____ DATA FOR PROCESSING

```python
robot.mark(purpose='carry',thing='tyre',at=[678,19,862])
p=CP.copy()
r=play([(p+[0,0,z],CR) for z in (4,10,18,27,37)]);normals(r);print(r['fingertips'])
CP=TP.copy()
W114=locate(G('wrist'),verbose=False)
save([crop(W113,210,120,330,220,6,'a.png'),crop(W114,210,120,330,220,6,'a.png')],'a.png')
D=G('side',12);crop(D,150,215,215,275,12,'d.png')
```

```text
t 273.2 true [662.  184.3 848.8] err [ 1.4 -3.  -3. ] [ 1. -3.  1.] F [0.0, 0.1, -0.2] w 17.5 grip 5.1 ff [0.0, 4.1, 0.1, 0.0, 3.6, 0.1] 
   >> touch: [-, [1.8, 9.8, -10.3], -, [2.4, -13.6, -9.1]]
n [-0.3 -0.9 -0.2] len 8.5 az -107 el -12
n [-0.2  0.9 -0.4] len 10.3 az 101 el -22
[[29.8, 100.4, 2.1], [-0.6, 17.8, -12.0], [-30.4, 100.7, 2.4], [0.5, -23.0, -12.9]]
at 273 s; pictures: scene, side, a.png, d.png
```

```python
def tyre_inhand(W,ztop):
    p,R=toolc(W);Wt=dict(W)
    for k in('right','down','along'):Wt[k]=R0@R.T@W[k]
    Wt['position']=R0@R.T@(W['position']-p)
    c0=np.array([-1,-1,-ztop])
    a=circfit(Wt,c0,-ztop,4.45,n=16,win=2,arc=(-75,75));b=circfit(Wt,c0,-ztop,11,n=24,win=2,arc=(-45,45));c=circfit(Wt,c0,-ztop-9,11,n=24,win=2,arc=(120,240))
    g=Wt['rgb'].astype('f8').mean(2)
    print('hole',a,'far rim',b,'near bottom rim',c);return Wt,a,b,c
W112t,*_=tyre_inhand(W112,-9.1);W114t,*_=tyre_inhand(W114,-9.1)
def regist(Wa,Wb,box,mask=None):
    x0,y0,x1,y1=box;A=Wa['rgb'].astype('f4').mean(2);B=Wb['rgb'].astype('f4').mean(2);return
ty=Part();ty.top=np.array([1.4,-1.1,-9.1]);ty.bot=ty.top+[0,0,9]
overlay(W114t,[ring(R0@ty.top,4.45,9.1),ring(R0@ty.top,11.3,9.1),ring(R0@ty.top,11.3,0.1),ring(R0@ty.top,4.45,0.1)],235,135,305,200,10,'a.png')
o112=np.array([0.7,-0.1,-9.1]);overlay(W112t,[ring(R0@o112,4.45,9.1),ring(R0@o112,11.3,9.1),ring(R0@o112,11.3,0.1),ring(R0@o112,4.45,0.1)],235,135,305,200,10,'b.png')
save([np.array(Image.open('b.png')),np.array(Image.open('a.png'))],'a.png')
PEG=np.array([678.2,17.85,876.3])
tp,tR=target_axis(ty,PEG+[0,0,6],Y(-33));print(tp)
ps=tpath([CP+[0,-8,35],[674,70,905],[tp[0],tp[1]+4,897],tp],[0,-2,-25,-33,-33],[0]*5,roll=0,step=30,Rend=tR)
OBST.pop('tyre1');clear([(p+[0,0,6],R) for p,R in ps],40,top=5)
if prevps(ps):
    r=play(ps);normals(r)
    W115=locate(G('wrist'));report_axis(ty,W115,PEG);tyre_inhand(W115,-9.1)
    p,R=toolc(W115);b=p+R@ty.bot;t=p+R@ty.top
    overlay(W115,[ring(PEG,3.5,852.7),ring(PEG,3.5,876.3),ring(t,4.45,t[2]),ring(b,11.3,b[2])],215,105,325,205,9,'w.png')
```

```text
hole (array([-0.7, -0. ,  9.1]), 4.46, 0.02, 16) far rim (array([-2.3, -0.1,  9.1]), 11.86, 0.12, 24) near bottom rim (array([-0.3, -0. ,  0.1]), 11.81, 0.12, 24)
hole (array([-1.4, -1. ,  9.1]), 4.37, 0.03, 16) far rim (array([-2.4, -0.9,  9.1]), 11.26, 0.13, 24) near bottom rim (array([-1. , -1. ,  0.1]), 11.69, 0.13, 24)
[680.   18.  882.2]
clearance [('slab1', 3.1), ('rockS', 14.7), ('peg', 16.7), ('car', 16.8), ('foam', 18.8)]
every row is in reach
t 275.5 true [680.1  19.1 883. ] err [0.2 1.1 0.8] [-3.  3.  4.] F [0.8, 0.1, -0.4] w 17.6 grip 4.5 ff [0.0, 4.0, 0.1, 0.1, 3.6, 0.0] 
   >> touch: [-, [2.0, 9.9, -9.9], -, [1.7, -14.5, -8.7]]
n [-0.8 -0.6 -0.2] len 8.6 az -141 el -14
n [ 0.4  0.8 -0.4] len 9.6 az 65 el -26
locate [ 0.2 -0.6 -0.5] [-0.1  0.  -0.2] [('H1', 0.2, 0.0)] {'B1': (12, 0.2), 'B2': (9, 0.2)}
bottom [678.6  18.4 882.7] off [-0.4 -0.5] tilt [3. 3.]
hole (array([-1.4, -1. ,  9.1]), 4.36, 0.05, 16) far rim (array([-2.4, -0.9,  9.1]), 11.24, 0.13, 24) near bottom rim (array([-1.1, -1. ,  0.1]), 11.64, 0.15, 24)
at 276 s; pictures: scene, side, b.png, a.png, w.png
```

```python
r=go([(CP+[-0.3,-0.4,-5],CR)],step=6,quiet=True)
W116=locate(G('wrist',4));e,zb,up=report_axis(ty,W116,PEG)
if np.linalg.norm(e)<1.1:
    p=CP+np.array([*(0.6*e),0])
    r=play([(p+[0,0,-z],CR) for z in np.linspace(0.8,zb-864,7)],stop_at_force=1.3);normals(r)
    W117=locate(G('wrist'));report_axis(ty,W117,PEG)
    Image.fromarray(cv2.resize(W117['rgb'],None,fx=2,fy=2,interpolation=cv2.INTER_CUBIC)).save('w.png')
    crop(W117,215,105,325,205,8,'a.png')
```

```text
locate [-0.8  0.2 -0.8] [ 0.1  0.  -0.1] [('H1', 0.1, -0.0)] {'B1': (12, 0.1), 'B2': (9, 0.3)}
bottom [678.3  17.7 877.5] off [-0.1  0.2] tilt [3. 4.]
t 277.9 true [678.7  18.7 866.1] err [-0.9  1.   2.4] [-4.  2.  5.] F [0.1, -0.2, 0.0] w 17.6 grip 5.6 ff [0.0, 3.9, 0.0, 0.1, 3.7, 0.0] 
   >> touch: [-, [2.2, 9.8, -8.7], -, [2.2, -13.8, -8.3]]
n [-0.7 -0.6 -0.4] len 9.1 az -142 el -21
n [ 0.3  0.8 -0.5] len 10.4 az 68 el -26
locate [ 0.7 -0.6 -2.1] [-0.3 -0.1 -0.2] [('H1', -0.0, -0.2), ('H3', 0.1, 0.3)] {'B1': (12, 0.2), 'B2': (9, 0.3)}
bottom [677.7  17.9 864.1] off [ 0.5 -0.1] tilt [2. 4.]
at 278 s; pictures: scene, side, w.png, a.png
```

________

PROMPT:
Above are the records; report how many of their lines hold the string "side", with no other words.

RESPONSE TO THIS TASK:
4